Catégorie : Europe du Sud

  • Brûlées – Ariadna Castellarnau

    Quelque part, à certains moments. Est-ce le monde qui meurt ou l’humanité qui s’éteint, à grand feu ? On ne le sait pas trop, et ce n’est pas très important. Les animaux disparaissent, les gens tombent malades, la terre est infertile, et l’on brûle pour purifier. Dans ce monde plongé en pleine apocalypse au long cours, nous allons suivre quelques vies pendant un instant. Il y en a qui essaient de garder un minimum de contrôle en décidant quand ils mourront, d’autres qui suivent les maigres règles qui restent pour créer une nouvelle normalité, certain·es se regroupent, certain·es partent, reviennent, espèrent.

    Qu’espérer dans un monde que l’on sait fini ? Qu’attendre quand les gens autour de soi meurent ou disparaissent ? Au fil des différents portraits, c’est une toile de désespoir maitrisé, de désarroi intériorisé qui se tisse. De ce qui s’est passé on ne sait rien, la cause en est inconnue, et l’on est plongé dans ce marasme sans repère et aux valeurs bouleversées. Les liens familiaux ou amicaux n’ont plus de sens, le quotidien se résume à un long chemin, une attente vide en quête de nourriture ou d’un lieu protecteur. Il y a malgré tout quelques touches de lumière. Des tentatives de regroupements, de retrouvailles, de création. Celles-ci seront parfois vaines et stériles, car la survie seul·e est plus aisée, parfois source de désillusion. Mais avoir vécu dans l’illusion pendant un temps peut permettre de repousser une échéance que l’on sait inéluctable. Et même cela peut glisser entre les doigts.

    La nuit vient et Rita et l’homme n’ont toujours pas décidé qui des deux mangera la dernière pêche au sirop. C’est une décision importante, non seulement car c’est la dernière, mais aussi parce qu’ils ont également convenu qu’une fois la boîte terminée ils se laisseraient mourir de faim.
    Rita fait danser la pêche avec la pointe d’une fourchette.
    – Tu vas la manger ou pas ? demande-t-il.
    – Je ne sais pas. On ne devrait pas la tirer au sort ?
    – Qu’importe qui la mange. Ce n’est que symbolique.
    – Mourir de faim n’a rien de symbolique.

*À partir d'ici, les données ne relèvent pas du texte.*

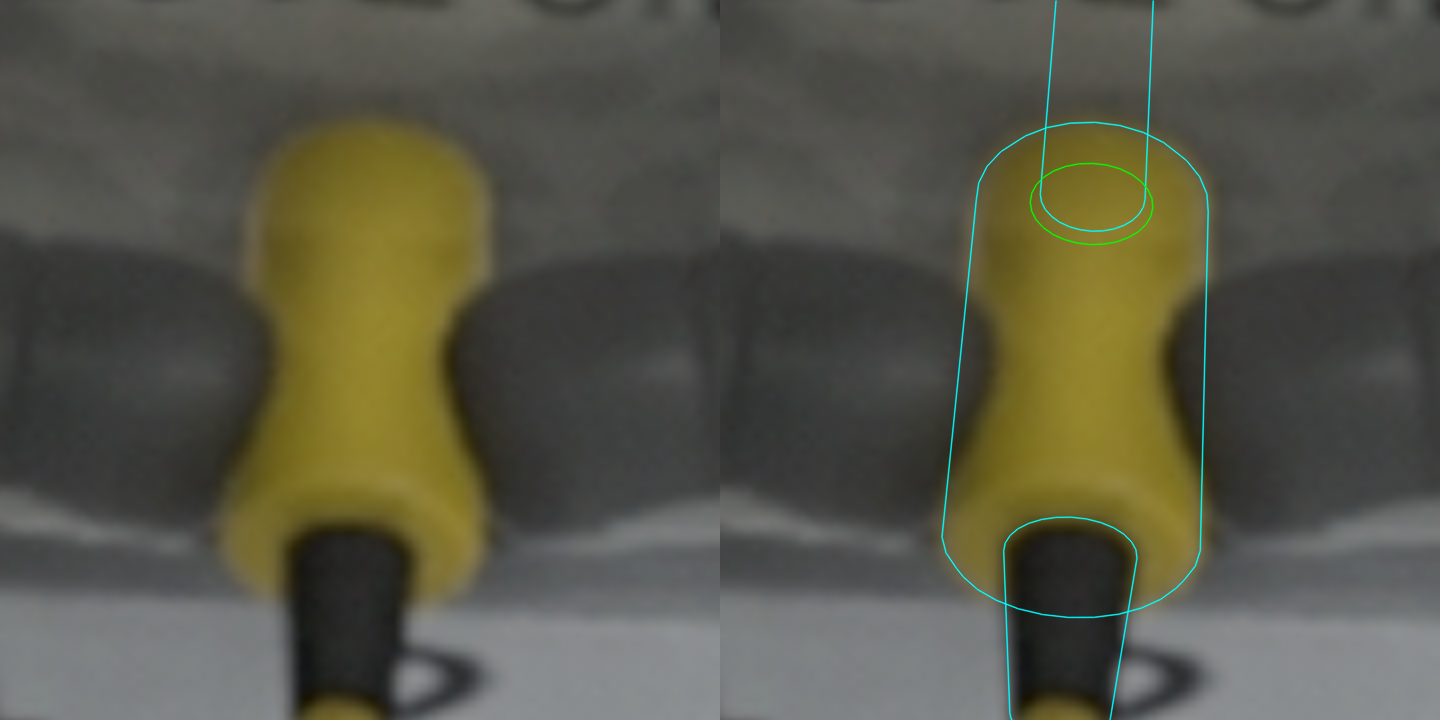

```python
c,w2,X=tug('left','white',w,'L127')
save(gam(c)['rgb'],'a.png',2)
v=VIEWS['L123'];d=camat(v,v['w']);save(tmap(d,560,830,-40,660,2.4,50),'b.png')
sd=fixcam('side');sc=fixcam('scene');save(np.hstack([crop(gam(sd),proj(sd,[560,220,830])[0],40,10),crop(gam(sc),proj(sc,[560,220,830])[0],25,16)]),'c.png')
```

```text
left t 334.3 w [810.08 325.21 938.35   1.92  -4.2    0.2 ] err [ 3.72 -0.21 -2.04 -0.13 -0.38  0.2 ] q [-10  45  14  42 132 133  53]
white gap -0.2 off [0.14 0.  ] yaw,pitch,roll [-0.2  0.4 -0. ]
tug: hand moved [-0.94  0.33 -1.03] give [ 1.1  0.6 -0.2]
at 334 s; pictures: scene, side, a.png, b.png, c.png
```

    On pourrait prendre ce livre comme un recueil de nouvelles, mais au fil des rencontres que l’on fait se dessine des communs, des personnages que l’on retrouve, qui se croisent et repartent dans d’autres temps. La chronologie ici est décousue et n’a pas de sens, car ce monde n’a pas de sens ni d’ordre, malgré les quelques tentatives des protagonistes d’en recréer un.
    Il y a pourtant une sorte de jouissance chez certain·es dans cet effondrement, des pulsions qui remontent, un désir ardent de vie, de mort, de destruction qui les poussent à continuer vers ce qui les tire, quoi que ce puisse être, d’allumer et traverser ces feux purificateurs qui illuminent les contrées de toutes parts et qui, faute de délivrer le monde du mal, défrichent une nouvelle terre, ouvrent de nouveaux horizons dans un rideau de cendres incandescentes.

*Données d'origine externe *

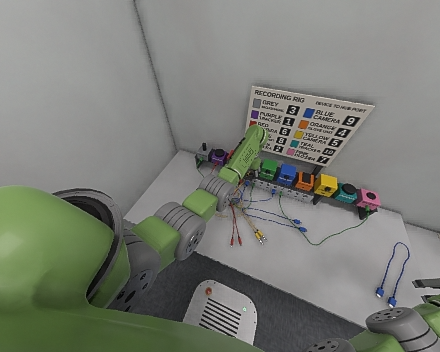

    Traduit de l’espagnol par Guillaume Contré
    Éditions de l’Ogre
    165 pages

  • Miracle à la combe aux Aspics – Ante Tomić

    Dans les montagnes au-dessus de Split, en Croatie, vit la famille Aspic. Ou du moins une partie. Tandis que la majorité de la famille a préféré rejoindre la côte et les villes, Jozo l’irréductible, est resté dans la montagne, au grand détriment de sa femme Zora, avec leurs 4 fils. Les Aspics, ce sont des vrais, des durs. Mais après la mort de Zora, la maisonnée se laisse un peu trop aller. La vaisselle est mal faite, la lessive traîne, les boutons sont dépareillés. Le curé du village d’à côté est formel, il faudrait bien que l’un des fils se marie pour qu’une femme reprenne un peu ces garçons en main. Krešimir, l’aîné des fils, est plutôt d’accord, et décide de partir à la recherche d’une femme à épouser. Mais pas n’importe laquelle. Il voudrait bien retrouver cette jeune femme qui a tant fait battre son cœur lorsqu’il était soldat. En quittant la petite combe dans laquelle il a grandi pour mener sa quête à bien, ni lui, ni ses frères, ni son père, n’imaginait combien la possibilité d’un mariage bouleverserait leur vie à ce point !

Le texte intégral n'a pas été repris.